El Lucena salió vapuleado (4-0) de la visita al Ramón de Carranza. El Cádiz fue mucho rival para un equipo celeste disfrazado con muchos complejos en el último fin de semana del Carnaval en la Tacita de Plata. El conjunto amarillo se consolida y aumenta su ventaja en la primera posición a costa de un bloque aracelitano que, pese a la goleada, se mantiene en los puestos de fase de ascenso a Segunda.
La primera parte fue de absoluto dominio cadista desde el primer minuto. La escuadra de Rafael Carillo «Falete» salió claramente a conservar el punto inicial, con un esquema muy defensivo, esperando al Cádiz en el centro del campo e intentando salir a la contra, pero ambos intentos eran siempre desmadejados por un Cádiz soberbio en ataque, sobre todo por las bandas, en las que Ikechi y Ferreiro hacían lo que querían.
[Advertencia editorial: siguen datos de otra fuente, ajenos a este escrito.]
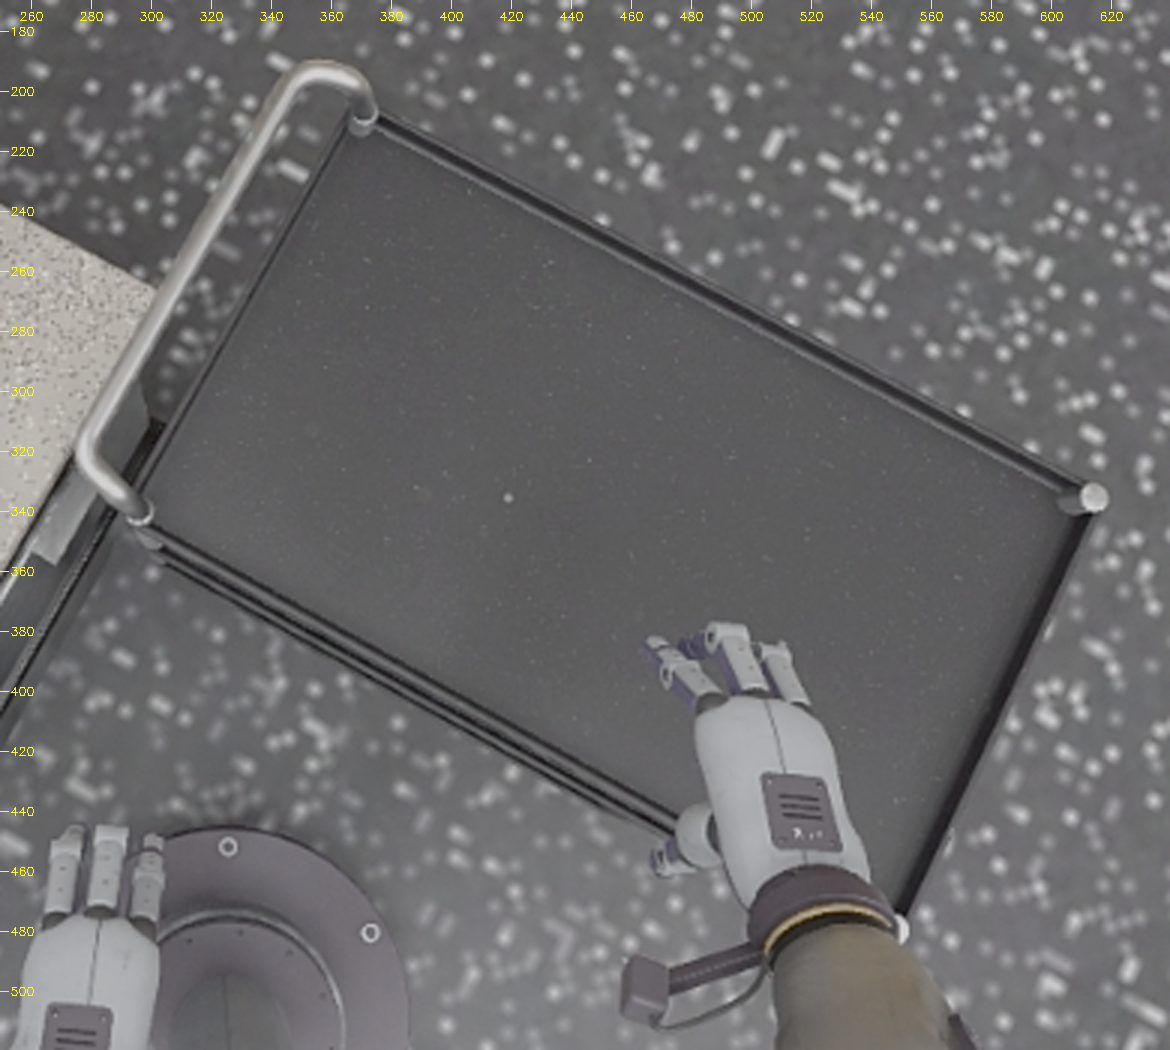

Los contragolpes lucentinos chocaban de manera constante contra una defensa comandada por un Murillo en un estado de forma espléndido. Tan solo una ocasión dispuso el equipo celeste con un rápido contragolpe conducido por Javi Lara y que Quini tardó en finalizar, permitiendo al defensa colombiano del Cádiz despejar a córner en el minuto 28.
Las ocasiones en la meta de Vargas, sin embargo, se sucedían de forma continua, haciendo al meta lucense emplearse a fondo durante toda la primera mitad. Y fue al saque de un córner que Ferreiro colocó en el punto de penalti y Murillo dejó muerto para que Juanjo, solo en el segundo palo, inaugurase el marcador de cabeza en el minuto 35. Ocho minutos después se produjo otro córner similar, pero en esta ocasión el que dejó el balón muerto fue Ikechi para que Juanjo, de nuevo solo en el segundo palo, empujara a placer.
Con dos a cero en el marcador, el Cádiz no baj los brazos y siguió buscando el tercero. Antes del descanso el árbitro perdonó la segunda amarilla a Obregón por unas manos claras, al entender que el jugador paró el balón por escuchar un silbato de la grada y pensar que era el colegiado el que quería detener el juego.
En la segunda mitad, Falete se vio obligado a realizar dos cambios, para tratar de dar algo más de mordiente a su equipo, aunque mantuvo su esquema defensivo, quizá por temor a que el Cádiz superase el «gol average» del equipo celeste. Lanza y Curro Vacas dejaron el sitio a Sarmiento y Rubén Ramos. Pero, las cosas no solo no variaron, sino que el dominio cadista creció durante toda la segunda parte. El Cádiz seguía empujando al Lucena, encerrándolo en su área y centrando balones desde las bandas de forma continua e ininterrumpida.
Parecía que sólo a balón parado tenía fortuna el equipo amarillo y en el saque de una falta, de nuevo Ferreiro la puso de manera perfecta para que Yuste rematse de cabeza de forma espectacular poniendo el tres a cero en el marcador en el minuto 59. A partir de aquí, el equipo lucentino se concentró en que no le marcaran más goles, intentando conservar el «gol average» que tenía contra el Cádiz. Sin embargo, tampoco le sirvió de mucho, pues dos minutos después de salir al campo, Akinsola ponía el cuarto en el marcador, con una cabalgada en la que se fue de los dos centrales, para terminar definiendo con la derecha en el 78. Los últimos diez minutos sobraron. El Cádiz se consolida líder y el Lucena debe olvidar el 4-0.